Mineral supply for green tech should be part of climate negotiations – scientists

An international team of researchers published a paper in Science stating that the global low-carbon revolution could be at risk unless new international agreements and governance mechanisms are put in place to ensure a sustainable supply of rare minerals and metals.

6) Facing Immeasurable “Extinction”

“We’re about to make one of the biggest transformations that humans have ever made to the surface of the planet. We’re going to strip-mine a massive habitat, and once it’s gone, it isn’t coming back.” This is the conclusion drawn by a leading environmentalist, summarising the prospects of deep sea mining, now under intense discussion in various global forums. In this first essay of 2020, a US journalist makes a concerted effort to summarise the maze of plans, and multitude of conflicts, embraced by what is arguably the most vital issue confronting our planet at all levels of existence. Where indeed will any of us be in the next decade? That’s presuming we survive that long.

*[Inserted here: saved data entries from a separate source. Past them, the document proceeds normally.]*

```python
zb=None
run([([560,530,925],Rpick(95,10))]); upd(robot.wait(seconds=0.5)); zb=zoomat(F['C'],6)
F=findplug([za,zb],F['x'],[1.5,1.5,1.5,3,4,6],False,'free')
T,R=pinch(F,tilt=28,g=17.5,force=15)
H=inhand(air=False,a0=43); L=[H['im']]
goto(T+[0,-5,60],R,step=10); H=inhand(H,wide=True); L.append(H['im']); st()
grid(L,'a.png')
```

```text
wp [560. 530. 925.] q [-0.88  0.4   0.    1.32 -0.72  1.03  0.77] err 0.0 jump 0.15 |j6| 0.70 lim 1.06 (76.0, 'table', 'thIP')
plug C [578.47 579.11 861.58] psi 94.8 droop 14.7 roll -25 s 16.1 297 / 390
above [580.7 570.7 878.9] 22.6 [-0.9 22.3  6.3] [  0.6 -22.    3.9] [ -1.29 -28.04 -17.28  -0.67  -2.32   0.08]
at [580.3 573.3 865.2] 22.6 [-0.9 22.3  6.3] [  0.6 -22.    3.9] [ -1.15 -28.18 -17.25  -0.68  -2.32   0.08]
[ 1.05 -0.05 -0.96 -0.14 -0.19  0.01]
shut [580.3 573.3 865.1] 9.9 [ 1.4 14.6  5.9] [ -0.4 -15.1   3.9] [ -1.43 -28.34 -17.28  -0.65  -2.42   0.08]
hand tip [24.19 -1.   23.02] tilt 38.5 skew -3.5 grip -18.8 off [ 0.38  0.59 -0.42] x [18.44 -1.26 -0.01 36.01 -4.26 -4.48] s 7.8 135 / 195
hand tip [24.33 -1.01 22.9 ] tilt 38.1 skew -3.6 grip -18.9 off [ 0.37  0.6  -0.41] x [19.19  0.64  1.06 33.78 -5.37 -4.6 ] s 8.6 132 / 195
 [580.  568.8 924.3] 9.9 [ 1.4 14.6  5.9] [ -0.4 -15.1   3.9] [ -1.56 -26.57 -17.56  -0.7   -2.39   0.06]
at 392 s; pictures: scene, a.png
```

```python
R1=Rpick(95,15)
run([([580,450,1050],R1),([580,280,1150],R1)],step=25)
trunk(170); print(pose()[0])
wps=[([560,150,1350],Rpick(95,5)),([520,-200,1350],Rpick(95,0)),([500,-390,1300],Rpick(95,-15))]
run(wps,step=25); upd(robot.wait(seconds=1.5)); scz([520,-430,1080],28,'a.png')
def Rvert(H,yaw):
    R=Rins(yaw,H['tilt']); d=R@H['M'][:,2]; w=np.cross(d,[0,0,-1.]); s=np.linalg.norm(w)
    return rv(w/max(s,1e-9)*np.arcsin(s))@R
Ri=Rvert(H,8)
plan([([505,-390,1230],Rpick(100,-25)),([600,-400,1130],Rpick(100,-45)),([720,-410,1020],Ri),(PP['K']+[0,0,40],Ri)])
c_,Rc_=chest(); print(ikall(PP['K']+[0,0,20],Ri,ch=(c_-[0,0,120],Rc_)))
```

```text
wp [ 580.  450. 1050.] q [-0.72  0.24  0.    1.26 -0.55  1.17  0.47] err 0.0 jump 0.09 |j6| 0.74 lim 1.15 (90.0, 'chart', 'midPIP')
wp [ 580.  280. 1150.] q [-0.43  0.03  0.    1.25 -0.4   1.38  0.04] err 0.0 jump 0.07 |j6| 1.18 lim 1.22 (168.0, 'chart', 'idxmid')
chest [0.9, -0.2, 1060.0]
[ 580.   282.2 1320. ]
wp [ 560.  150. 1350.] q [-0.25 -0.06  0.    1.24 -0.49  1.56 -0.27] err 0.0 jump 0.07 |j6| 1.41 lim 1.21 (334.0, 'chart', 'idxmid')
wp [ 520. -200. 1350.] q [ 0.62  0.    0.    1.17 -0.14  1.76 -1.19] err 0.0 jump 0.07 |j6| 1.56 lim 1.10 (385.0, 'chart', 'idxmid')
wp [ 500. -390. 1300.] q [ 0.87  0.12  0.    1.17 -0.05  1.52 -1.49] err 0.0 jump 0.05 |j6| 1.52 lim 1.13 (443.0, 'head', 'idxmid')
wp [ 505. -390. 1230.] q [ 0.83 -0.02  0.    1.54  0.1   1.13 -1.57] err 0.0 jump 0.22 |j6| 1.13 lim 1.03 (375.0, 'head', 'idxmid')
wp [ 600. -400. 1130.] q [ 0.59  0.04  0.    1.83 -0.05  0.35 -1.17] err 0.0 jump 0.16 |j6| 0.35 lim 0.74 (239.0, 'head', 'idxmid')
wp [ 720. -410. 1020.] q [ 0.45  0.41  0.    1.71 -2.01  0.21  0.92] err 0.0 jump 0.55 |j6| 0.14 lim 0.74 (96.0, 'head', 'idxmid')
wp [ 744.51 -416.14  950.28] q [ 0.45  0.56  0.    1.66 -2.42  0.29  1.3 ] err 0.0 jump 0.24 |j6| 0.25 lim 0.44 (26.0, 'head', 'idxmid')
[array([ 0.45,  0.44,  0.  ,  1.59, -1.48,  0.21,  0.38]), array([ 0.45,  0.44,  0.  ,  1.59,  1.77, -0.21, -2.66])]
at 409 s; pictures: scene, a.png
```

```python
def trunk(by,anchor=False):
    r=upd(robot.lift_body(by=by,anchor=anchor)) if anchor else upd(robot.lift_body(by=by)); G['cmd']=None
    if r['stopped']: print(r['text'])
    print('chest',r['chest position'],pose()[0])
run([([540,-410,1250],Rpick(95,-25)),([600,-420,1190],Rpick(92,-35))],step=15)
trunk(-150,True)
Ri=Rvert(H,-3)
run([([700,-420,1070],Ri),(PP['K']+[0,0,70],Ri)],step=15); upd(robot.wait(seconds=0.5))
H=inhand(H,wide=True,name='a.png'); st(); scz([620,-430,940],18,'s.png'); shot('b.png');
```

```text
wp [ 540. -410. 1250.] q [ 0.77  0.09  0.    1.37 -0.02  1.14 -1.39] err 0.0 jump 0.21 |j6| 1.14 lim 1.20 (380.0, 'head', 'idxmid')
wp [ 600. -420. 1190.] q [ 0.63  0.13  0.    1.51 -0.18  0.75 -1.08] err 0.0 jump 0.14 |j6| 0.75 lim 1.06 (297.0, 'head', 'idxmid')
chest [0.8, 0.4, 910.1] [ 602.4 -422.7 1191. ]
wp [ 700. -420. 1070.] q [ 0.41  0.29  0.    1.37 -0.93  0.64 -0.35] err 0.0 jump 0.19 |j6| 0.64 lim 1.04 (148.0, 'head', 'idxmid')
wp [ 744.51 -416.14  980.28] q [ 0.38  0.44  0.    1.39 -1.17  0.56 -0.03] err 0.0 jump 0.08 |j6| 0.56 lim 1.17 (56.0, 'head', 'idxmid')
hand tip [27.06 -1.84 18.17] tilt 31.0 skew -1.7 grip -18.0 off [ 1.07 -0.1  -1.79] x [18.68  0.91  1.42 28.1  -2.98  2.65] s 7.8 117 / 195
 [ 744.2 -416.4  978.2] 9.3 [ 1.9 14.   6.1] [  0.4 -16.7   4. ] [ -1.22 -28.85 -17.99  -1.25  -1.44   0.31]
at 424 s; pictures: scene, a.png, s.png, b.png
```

7) Ecuador court casts doubts on mining projects future, allows public referendums

Ecuador’s constitutional court has ruled that communities have the right to hold public referendums on whether or not to allow a mining project to go forward, paving the way for opposition to future developments. The ruling comes after the court analyzed three decisions made last year on the topic, including one that rejected requests to vote on the future of SolGold’s (LON, TSX:SOLG) flagship copper and gold Cascabel project — set to become one of Ecuador’s biggest mines.